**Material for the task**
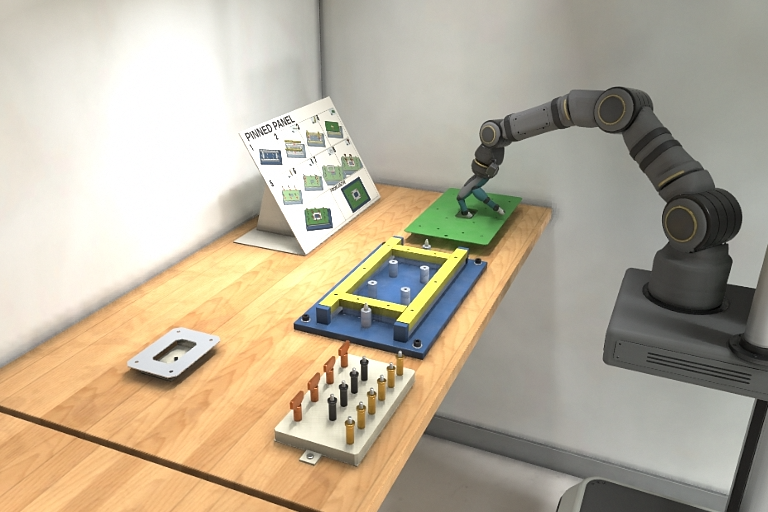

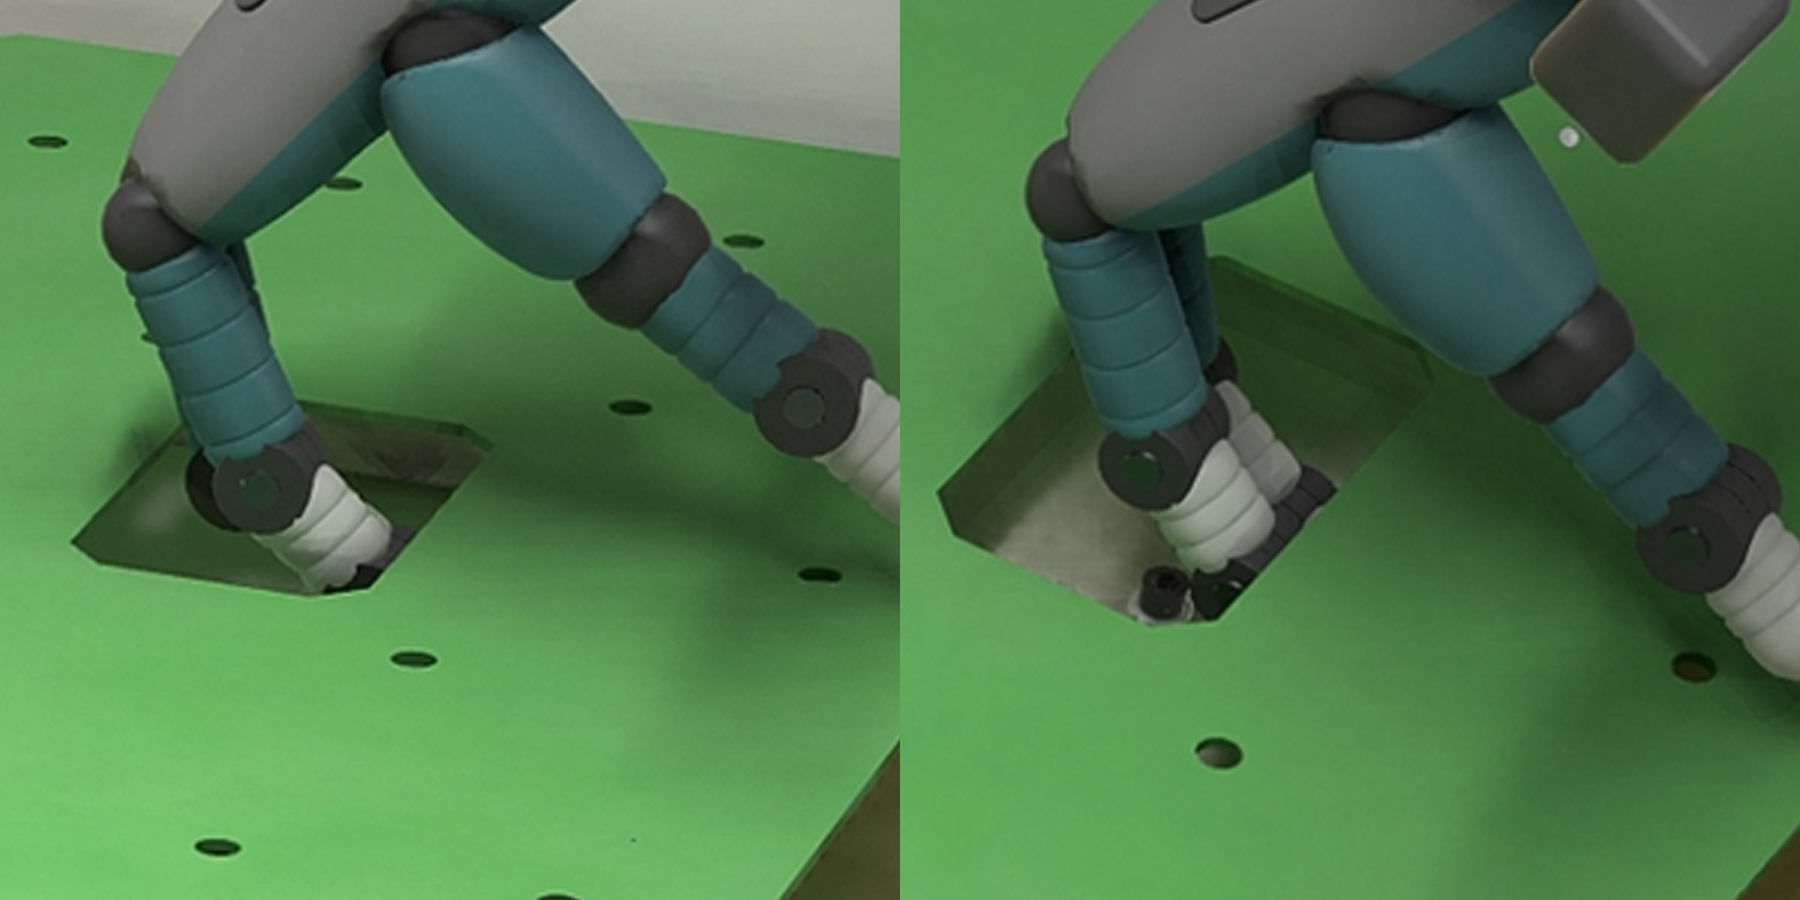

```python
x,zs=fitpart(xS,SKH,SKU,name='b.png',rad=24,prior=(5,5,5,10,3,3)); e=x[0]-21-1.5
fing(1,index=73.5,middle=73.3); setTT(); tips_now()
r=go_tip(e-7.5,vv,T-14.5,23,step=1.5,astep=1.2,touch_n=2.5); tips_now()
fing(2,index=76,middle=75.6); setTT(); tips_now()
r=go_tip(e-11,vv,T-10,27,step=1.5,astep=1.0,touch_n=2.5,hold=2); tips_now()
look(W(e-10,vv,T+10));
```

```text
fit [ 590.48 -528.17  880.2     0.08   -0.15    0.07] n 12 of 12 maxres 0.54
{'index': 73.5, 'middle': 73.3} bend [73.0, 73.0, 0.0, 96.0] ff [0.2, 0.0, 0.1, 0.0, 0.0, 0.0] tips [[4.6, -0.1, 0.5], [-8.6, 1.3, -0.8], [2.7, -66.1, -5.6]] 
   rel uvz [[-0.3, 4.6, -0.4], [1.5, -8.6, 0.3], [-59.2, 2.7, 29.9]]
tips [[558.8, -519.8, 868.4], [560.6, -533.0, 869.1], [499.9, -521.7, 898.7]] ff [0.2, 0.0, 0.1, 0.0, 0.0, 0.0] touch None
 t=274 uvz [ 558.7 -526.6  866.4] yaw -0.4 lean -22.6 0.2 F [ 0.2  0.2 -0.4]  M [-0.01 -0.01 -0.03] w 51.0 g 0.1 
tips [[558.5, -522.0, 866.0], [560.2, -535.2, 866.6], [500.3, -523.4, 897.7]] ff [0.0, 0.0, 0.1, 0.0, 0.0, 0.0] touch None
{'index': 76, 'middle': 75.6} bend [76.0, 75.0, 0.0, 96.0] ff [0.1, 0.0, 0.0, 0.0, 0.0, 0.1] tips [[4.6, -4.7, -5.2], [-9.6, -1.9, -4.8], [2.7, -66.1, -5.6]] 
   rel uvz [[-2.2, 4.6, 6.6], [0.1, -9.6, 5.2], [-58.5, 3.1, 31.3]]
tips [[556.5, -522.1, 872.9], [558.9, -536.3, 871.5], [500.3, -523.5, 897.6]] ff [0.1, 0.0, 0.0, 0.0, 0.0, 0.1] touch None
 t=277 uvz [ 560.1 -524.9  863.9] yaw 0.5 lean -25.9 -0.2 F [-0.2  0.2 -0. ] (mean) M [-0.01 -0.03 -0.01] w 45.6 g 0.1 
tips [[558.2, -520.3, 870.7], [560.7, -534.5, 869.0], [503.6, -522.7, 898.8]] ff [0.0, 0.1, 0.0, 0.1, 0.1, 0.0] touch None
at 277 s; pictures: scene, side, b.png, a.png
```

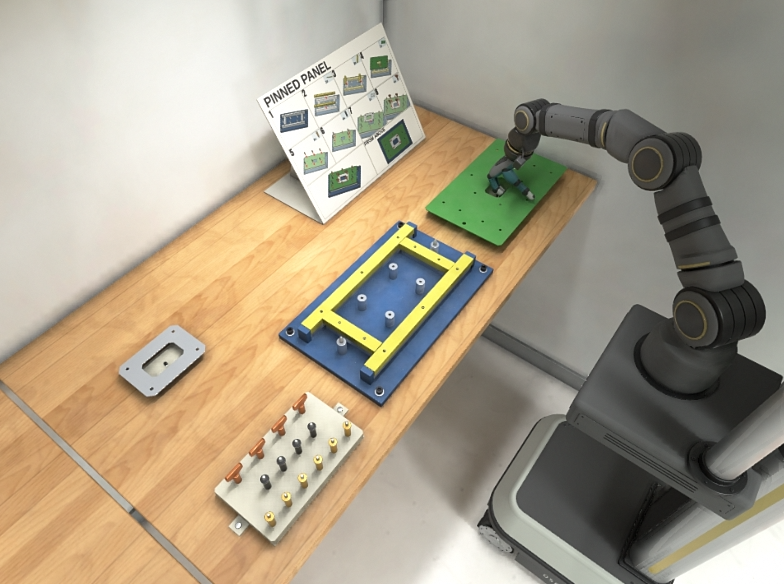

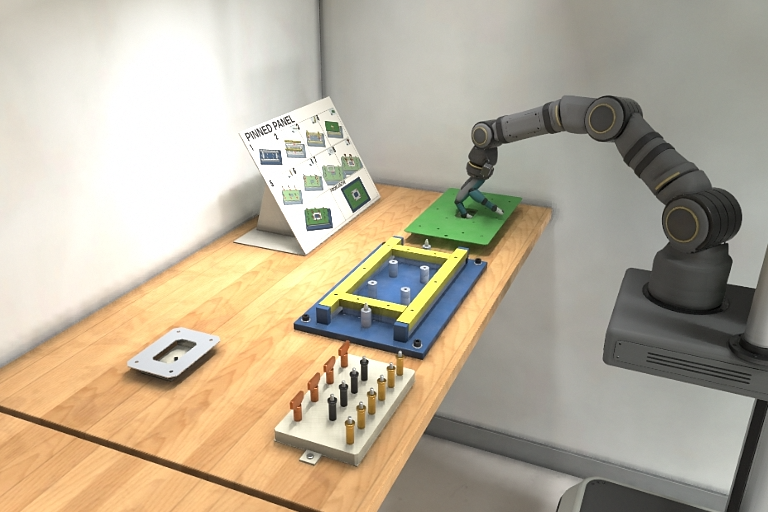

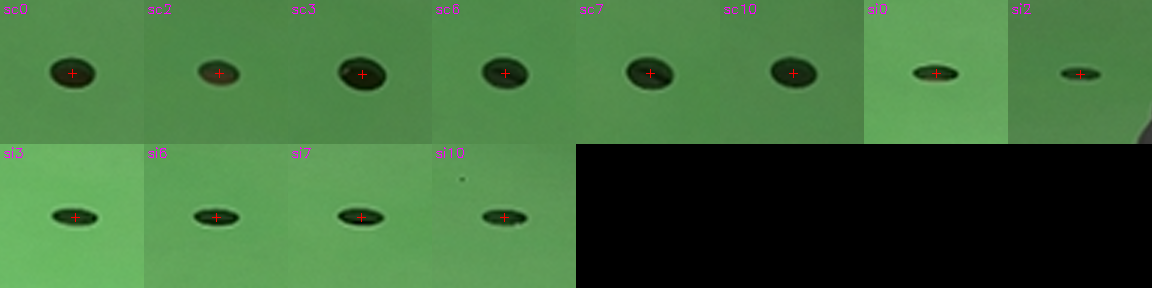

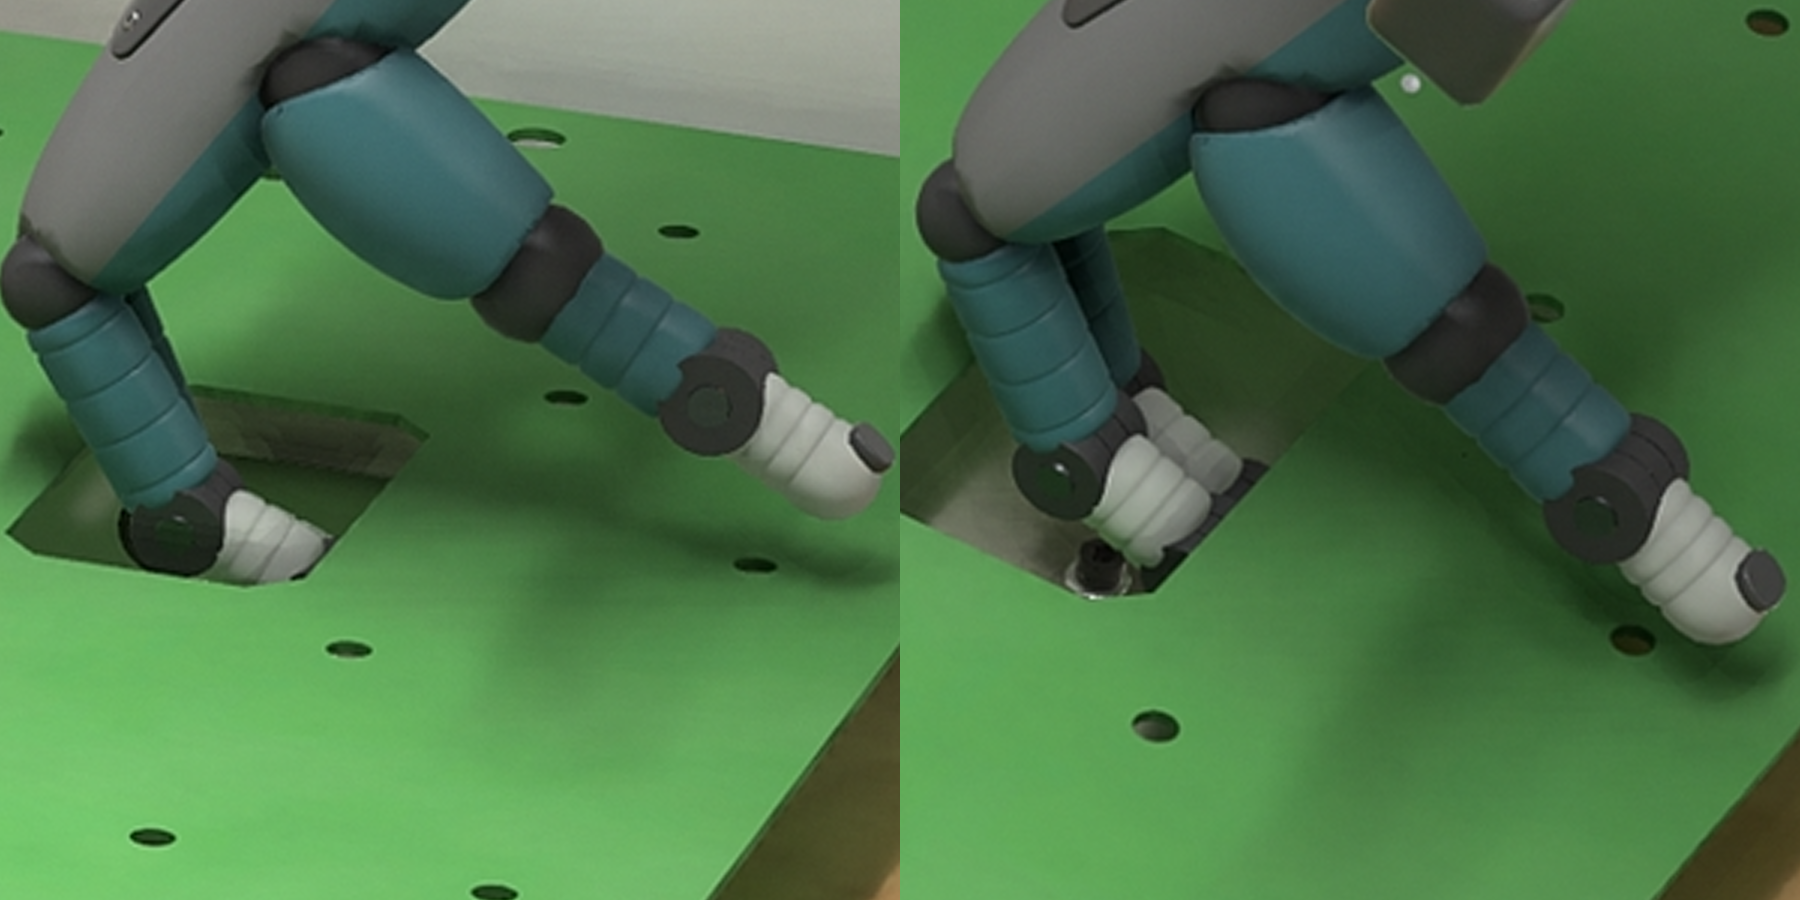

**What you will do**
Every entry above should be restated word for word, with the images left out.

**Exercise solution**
```python
x,zs=fitpart(xS,SKH,SKU,name='b.png',rad=24,prior=(5,5,5,10,3,3)); e=x[0]-21-1.5
fing(1,index=73.5,middle=73.3); setTT(); tips_now()
r=go_tip(e-7.5,vv,T-14.5,23,step=1.5,astep=1.2,touch_n=2.5); tips_now()
fing(2,index=76,middle=75.6); setTT(); tips_now()
r=go_tip(e-11,vv,T-10,27,step=1.5,astep=1.0,touch_n=2.5,hold=2); tips_now()
look(W(e-10,vv,T+10));
```

```text
fit [ 590.48 -528.17  880.2     0.08   -0.15    0.07] n 12 of 12 maxres 0.54
{'index': 73.5, 'middle': 73.3} bend [73.0, 73.0, 0.0, 96.0] ff [0.2, 0.0, 0.1, 0.0, 0.0, 0.0] tips [[4.6, -0.1, 0.5], [-8.6, 1.3, -0.8], [2.7, -66.1, -5.6]] 
   rel uvz [[-0.3, 4.6, -0.4], [1.5, -8.6, 0.3], [-59.2, 2.7, 29.9]]
tips [[558.8, -519.8, 868.4], [560.6, -533.0, 869.1], [499.9, -521.7, 898.7]] ff [0.2, 0.0, 0.1, 0.0, 0.0, 0.0] touch None
 t=274 uvz [ 558.7 -526.6  866.4] yaw -0.4 lean -22.6 0.2 F [ 0.2  0.2 -0.4]  M [-0.01 -0.01 -0.03] w 51.0 g 0.1 
tips [[558.5, -522.0, 866.0], [560.2, -535.2, 866.6], [500.3, -523.4, 897.7]] ff [0.0, 0.0, 0.1, 0.0, 0.0, 0.0] touch None
{'index': 76, 'middle': 75.6} bend [76.0, 75.0, 0.0, 96.0] ff [0.1, 0.0, 0.0, 0.0, 0.0, 0.1] tips [[4.6, -4.7, -5.2], [-9.6, -1.9, -4.8], [2.7, -66.1, -5.6]] 
   rel uvz [[-2.2, 4.6, 6.6], [0.1, -9.6, 5.2], [-58.5, 3.1, 31.3]]
tips [[556.5, -522.1, 872.9], [558.9, -536.3, 871.5], [500.3, -523.5, 897.6]] ff [0.1, 0.0, 0.0, 0.0, 0.0, 0.1] touch None
 t=277 uvz [ 560.1 -524.9  863.9] yaw 0.5 lean -25.9 -0.2 F [-0.2  0.2 -0. ] (mean) M [-0.01 -0.03 -0.01] w 45.6 g 0.1 
tips [[558.2, -520.3, 870.7], [560.7, -534.5, 869.0], [503.6, -522.7, 898.8]] ff [0.0, 0.1, 0.0, 0.1, 0.1, 0.0] touch None
at 277 s; pictures: scene, side, b.png, a.png
```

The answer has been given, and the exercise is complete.